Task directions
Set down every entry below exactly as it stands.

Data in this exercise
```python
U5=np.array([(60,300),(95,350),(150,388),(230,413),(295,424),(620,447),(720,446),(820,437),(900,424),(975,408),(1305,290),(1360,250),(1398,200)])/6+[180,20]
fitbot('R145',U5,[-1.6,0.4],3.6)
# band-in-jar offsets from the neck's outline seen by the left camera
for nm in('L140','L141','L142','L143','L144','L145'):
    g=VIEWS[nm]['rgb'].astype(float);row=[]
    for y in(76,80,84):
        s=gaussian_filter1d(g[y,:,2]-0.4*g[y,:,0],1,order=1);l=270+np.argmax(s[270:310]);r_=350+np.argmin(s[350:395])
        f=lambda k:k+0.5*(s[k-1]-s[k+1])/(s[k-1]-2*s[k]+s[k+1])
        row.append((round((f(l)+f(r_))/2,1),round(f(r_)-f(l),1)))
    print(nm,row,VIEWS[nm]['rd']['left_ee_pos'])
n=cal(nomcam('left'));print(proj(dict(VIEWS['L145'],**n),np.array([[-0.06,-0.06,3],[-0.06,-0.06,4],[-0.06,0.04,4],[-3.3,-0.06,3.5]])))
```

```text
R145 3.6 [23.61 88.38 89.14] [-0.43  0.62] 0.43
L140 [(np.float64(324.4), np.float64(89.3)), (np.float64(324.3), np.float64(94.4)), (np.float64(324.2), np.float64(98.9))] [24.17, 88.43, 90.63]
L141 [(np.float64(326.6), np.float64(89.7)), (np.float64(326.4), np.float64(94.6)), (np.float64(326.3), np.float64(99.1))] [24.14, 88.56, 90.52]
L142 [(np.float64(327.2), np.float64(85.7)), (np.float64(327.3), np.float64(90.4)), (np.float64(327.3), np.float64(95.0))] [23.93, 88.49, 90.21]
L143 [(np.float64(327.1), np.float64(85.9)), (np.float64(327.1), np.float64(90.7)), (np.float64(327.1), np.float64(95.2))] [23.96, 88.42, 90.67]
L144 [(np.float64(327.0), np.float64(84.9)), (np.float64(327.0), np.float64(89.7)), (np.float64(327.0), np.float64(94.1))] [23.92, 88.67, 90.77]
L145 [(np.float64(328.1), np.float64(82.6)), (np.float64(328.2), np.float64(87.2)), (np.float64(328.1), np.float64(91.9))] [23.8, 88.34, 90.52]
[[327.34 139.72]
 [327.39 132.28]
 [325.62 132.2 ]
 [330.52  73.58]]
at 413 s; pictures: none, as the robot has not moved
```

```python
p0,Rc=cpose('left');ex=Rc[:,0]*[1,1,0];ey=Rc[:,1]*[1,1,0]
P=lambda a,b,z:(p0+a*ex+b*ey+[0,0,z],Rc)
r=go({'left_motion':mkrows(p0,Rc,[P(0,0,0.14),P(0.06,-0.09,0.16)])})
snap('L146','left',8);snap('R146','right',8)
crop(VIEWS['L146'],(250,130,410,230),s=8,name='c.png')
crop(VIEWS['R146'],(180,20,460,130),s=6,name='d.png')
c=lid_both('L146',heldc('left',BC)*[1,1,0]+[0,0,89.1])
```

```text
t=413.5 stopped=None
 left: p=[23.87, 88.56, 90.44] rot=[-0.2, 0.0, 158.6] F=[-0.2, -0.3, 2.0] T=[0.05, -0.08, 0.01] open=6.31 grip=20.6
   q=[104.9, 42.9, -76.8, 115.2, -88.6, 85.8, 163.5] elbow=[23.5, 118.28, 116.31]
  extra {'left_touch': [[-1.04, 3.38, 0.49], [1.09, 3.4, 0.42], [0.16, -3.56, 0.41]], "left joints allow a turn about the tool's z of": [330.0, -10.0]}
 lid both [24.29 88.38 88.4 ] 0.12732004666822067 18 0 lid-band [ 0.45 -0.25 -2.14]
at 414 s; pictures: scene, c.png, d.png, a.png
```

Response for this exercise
```python
U5=np.array([(60,300),(95,350),(150,388),(230,413),(295,424),(620,447),(720,446),(820,437),(900,424),(975,408),(1305,290),(1360,250),(1398,200)])/6+[180,20]
fitbot('R145',U5,[-1.6,0.4],3.6)
# band-in-jar offsets from the neck's outline seen by the left camera
for nm in('L140','L141','L142','L143','L144','L145'):
    g=VIEWS[nm]['rgb'].astype(float);row=[]
    for y in(76,80,84):
        s=gaussian_filter1d(g[y,:,2]-0.4*g[y,:,0],1,order=1);l=270+np.argmax(s[270:310]);r_=350+np.argmin(s[350:395])
        f=lambda k:k+0.5*(s[k-1]-s[k+1])/(s[k-1]-2*s[k]+s[k+1])
        row.append((round((f(l)+f(r_))/2,1),round(f(r_)-f(l),1)))
    print(nm,row,VIEWS[nm]['rd']['left_ee_pos'])
n=cal(nomcam('left'));print(proj(dict(VIEWS['L145'],**n),np.array([[-0.06,-0.06,3],[-0.06,-0.06,4],[-0.06,0.04,4],[-3.3,-0.06,3.5]])))
```

```text
R145 3.6 [23.61 88.38 89.14] [-0.43  0.62] 0.43
L140 [(np.float64(324.4), np.float64(89.3)), (np.float64(324.3), np.float64(94.4)), (np.float64(324.2), np.float64(98.9))] [24.17, 88.43, 90.63]
L141 [(np.float64(326.6), np.float64(89.7)), (np.float64(326.4), np.float64(94.6)), (np.float64(326.3), np.float64(99.1))] [24.14, 88.56, 90.52]
L142 [(np.float64(327.2), np.float64(85.7)), (np.float64(327.3), np.float64(90.4)), (np.float64(327.3), np.float64(95.0))] [23.93, 88.49, 90.21]
L143 [(np.float64(327.1), np.float64(85.9)), (np.float64(327.1), np.float64(90.7)), (np.float64(327.1), np.float64(95.2))] [23.96, 88.42, 90.67]
L144 [(np.float64(327.0), np.float64(84.9)), (np.float64(327.0), np.float64(89.7)), (np.float64(327.0), np.float64(94.1))] [23.92, 88.67, 90.77]
L145 [(np.float64(328.1), np.float64(82.6)), (np.float64(328.2), np.float64(87.2)), (np.float64(328.1), np.float64(91.9))] [23.8, 88.34, 90.52]
[[327.34 139.72]
 [327.39 132.28]
 [325.62 132.2 ]
 [330.52  73.58]]
at 413 s; pictures: none, as the robot has not moved
```

```python
p0,Rc=cpose('left');ex=Rc[:,0]*[1,1,0];ey=Rc[:,1]*[1,1,0]
P=lambda a,b,z:(p0+a*ex+b*ey+[0,0,z],Rc)
r=go({'left_motion':mkrows(p0,Rc,[P(0,0,0.14),P(0.06,-0.09,0.16)])})
snap('L146','left',8);snap('R146','right',8)
crop(VIEWS['L146'],(250,130,410,230),s=8,name='c.png')
crop(VIEWS['R146'],(180,20,460,130),s=6,name='d.png')
c=lid_both('L146',heldc('left',BC)*[1,1,0]+[0,0,89.1])
```

```text
t=413.5 stopped=None
 left: p=[23.87, 88.56, 90.44] rot=[-0.2, 0.0, 158.6] F=[-0.2, -0.3, 2.0] T=[0.05, -0.08, 0.01] open=6.31 grip=20.6
   q=[104.9, 42.9, -76.8, 115.2, -88.6, 85.8, 163.5] elbow=[23.5, 118.28, 116.31]
  extra {'left_touch': [[-1.04, 3.38, 0.49], [1.09, 3.4, 0.42], [0.16, -3.56, 0.41]], "left joints allow a turn about the tool's z of": [330.0, -10.0]}
 lid both [24.29 88.38 88.4 ] 0.12732004666822067 18 0 lid-band [ 0.45 -0.25 -2.14]
at 414 s; pictures: scene, c.png, d.png, a.png
```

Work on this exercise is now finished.